Begitu sang ayah, Al-Muhtadid Billah, sakit menjelang wafat, Al-Muktafi yang bernama asli Ali bin Al-Muhtadid dilantik sebagai pemimpin Dinasti Abbasiyah pada hari Jumat setelah shalat Ashar, 9 Rabiul Awwal 289 H. Saat pelantikannya, Al-Muktafi tidak berada di istana karena sedang berada di Riqqah. Menterinya, Abul Husein al-Qasim bin Ubaidillah, mengambil alih untuk memastikan pelantikan tetap berlangsung sesuai rencana dengan mengirimkan surat kepada Al-Muktafi.
Sesampainya di Baghdad pada 7 Jumadal Ula dan setelah resmi menjadi khalifah, Al-Muktafi mulai melakukan rekonstruksi pemerintahan di berbagai bidang. Ia menghancurkan gedung penjara yang dibangun oleh ayahnya dan mendirikan masjid di atas lahan tersebut. Selain itu, ia memerintahkan agar taman-taman dan toko-toko dikembalikan kepada pemiliknya yang sebelumnya dirampas oleh ayahnya. Kebijaksanaan Al-Muktafi tampak disukai rakyatnya, sebagaimana tercermin dalam testimoni Jalaluddin as-Suyuthi yang menyatakan bahwa Al-Muktafi telah menjalani kehidupan yang sangat baik sehingga rakyat mencintainya serta banyak mendoakannya.
Karakter Al-Muktafi sangat kontras dengan khalifah sebelumnya, Al-Muhtadi, yang dikenal sebagai pemimpin “tangan besi.” Al-Muhtadi terkenal dengan sikap tegasnya yang membuat tidak ada orang berani melakukan pelanggaran. Ketegasan ini membantu mengembalikan kejayaan Dinasti Abbasiyah setelah mengalami kemunduran.
Namun, masa pemerintahan Al-Muktafi tidak lepas dari tantangan. Pada masa pemerintahannya, muncul pemberontakan yang dipimpin oleh Yahya bin Zakrawaih al-Qimrithi. Konflik militer berlangsung cukup lama hingga Yahya berhasil dilumpuhkan dan dibunuh pada 290 H. Ideologi Yahya kemudian diteruskan oleh saudaranya, Al-Husein, yang juga tidak sendiri.
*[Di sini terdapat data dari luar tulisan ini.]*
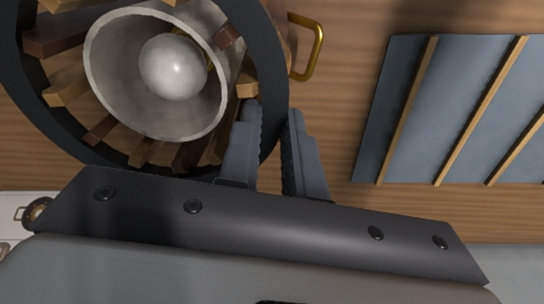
Bersama keponakannya Isa bin Mahrawaih dan anaknya Al-Muthawwaq bin an-Nur, mereka bersatu melakukan pemberontakan hingga berhasil dibunuh pada 291 H.
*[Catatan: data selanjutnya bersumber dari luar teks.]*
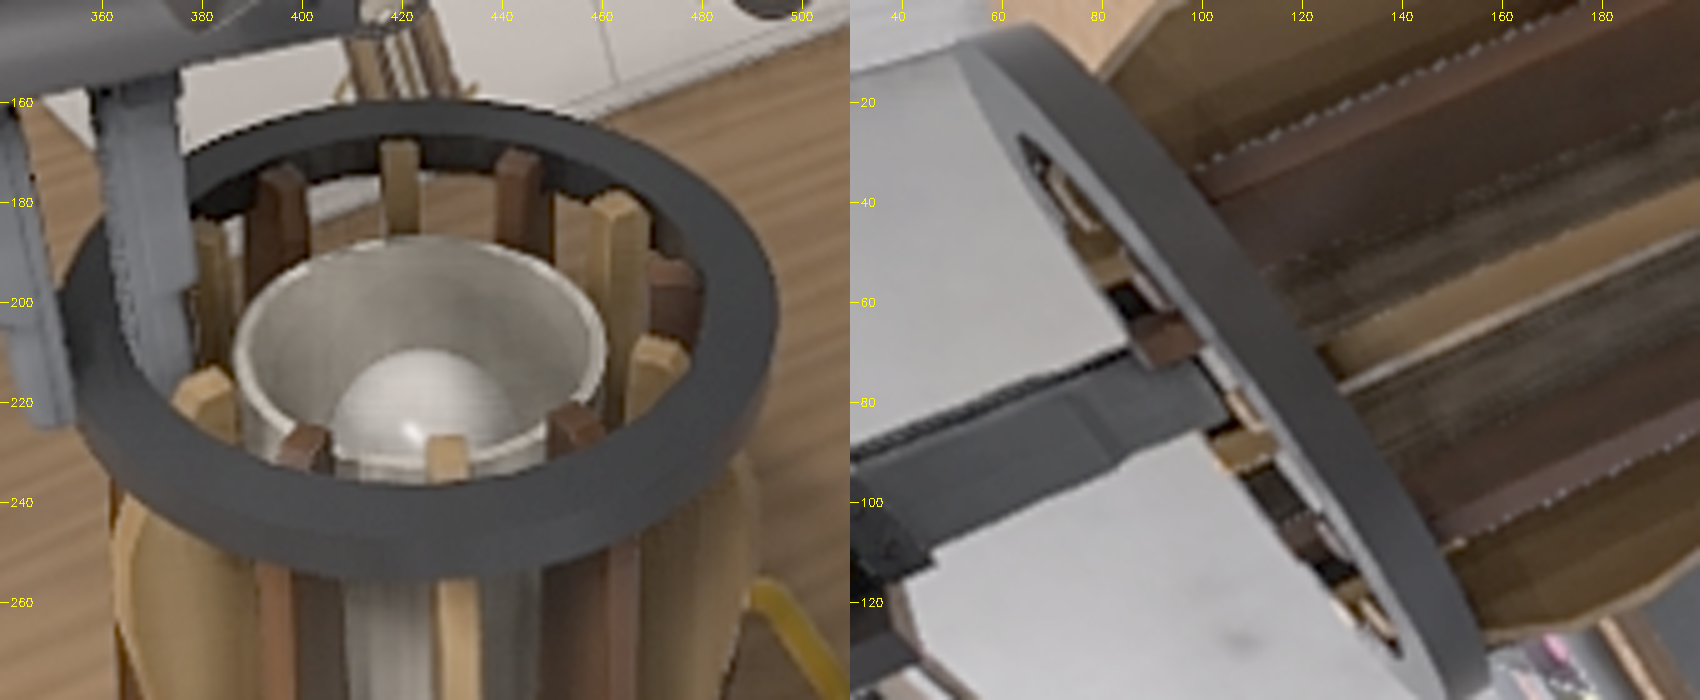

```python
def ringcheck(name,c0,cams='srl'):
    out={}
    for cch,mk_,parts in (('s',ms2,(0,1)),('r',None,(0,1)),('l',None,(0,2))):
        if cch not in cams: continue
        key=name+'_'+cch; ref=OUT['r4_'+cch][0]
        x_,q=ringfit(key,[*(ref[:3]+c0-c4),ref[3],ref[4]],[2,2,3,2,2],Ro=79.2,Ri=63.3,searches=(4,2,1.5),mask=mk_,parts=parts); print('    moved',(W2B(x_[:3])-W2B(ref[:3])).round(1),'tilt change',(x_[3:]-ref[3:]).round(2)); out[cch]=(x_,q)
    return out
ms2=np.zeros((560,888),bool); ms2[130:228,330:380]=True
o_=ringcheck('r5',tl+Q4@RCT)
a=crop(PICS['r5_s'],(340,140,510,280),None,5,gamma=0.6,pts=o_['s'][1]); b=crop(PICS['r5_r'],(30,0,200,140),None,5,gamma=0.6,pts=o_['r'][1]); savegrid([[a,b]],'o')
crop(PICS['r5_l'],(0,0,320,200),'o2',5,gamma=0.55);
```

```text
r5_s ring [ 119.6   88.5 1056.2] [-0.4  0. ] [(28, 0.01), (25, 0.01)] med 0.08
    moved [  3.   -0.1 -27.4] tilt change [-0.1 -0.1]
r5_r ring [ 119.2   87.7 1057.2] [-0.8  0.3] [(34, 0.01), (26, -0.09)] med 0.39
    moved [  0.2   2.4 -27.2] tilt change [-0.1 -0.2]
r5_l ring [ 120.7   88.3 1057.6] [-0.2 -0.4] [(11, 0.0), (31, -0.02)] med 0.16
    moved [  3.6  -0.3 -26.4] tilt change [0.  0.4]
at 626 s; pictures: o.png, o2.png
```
Sayangnya, masa kepemimpinan Al-Muktafi tidak berlangsung lama. Ia wafat pada malam Ahad, 12 Dzulqa’dah 295 H, di usia ketiga puluh tahun, setelah menjabat sebagai khalifah selama enam tahun dari 289 H hingga 295 H. Ia meninggalkan delapan anak laki-laki dan delapan anak perempuan.
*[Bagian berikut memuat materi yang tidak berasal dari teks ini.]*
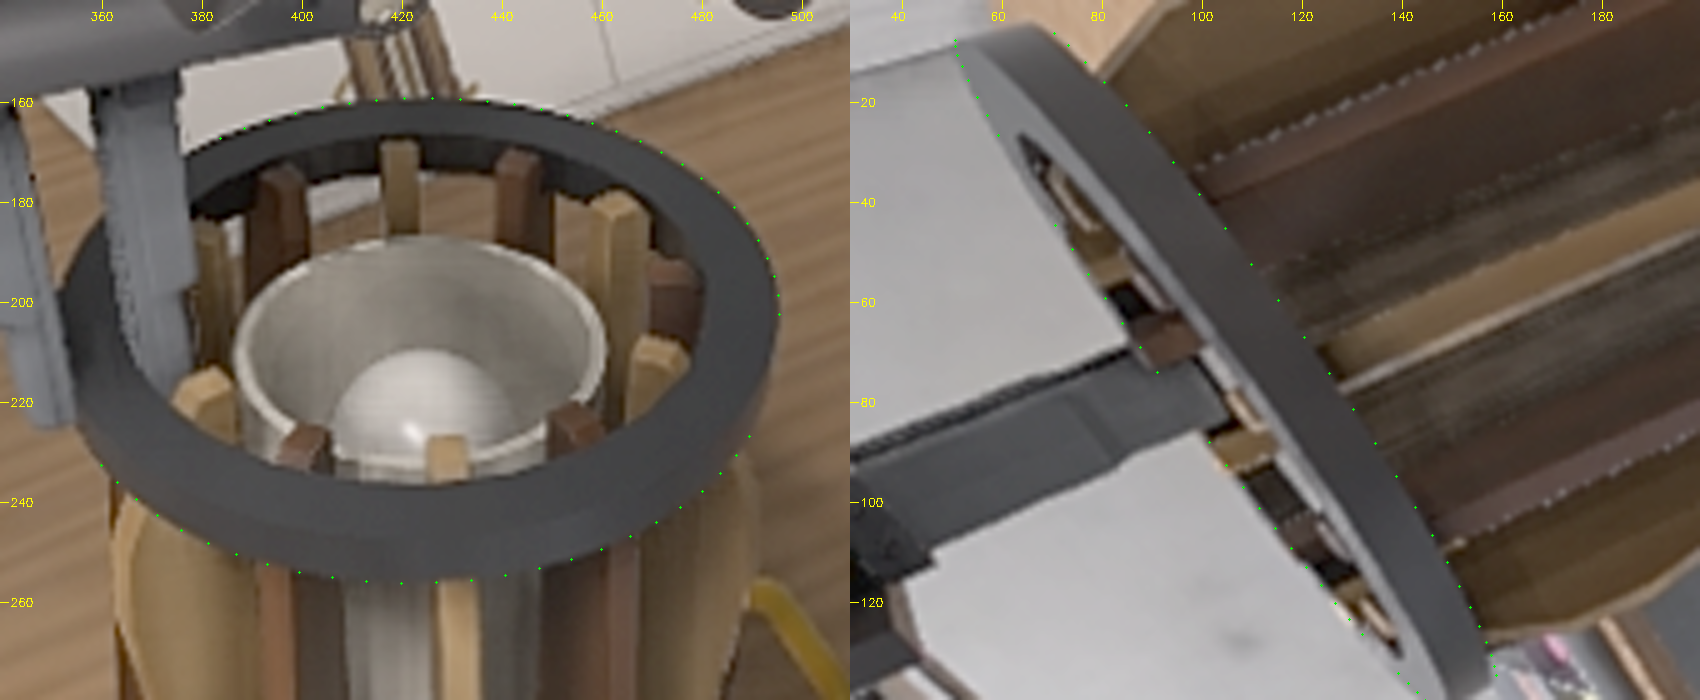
Dengan masa pemerintahan yang singkat ini, Al-Muktafi meninggalkan banyak pekerjaan rumah bagi khalifah berikutnya, yang dapat berpotensi menimbulkan instabilitas politik. Pewaris tahta selanjutnya adalah Al-Muqtadir, adik sang khalifah yang saat itu baru berusia 13 tahun. Usia muda Al-Muqtadir membuatnya terlalu polos untuk memahami peta politik di pemerintahan, sehingga ia dijadikan khalifah boneka oleh sejumlah pihak yang memanfaatkan ketidakmampuannya memimpin.
Selama masa pemerintahan Al-Muktafi, sejumlah tokoh penting juga wafat, seperti Abdullah bin Ahmad bin Hambal, Tsa’lab (pakar bahasa Arab), Qunbul (pakar qira’at), Abu Abdullah al-Busyanji (seorang faqih terkemuka), Al-Bazzar (penulis Musnad), Abu Muslim Al-Kaji, serta beberapa tokoh lainnya.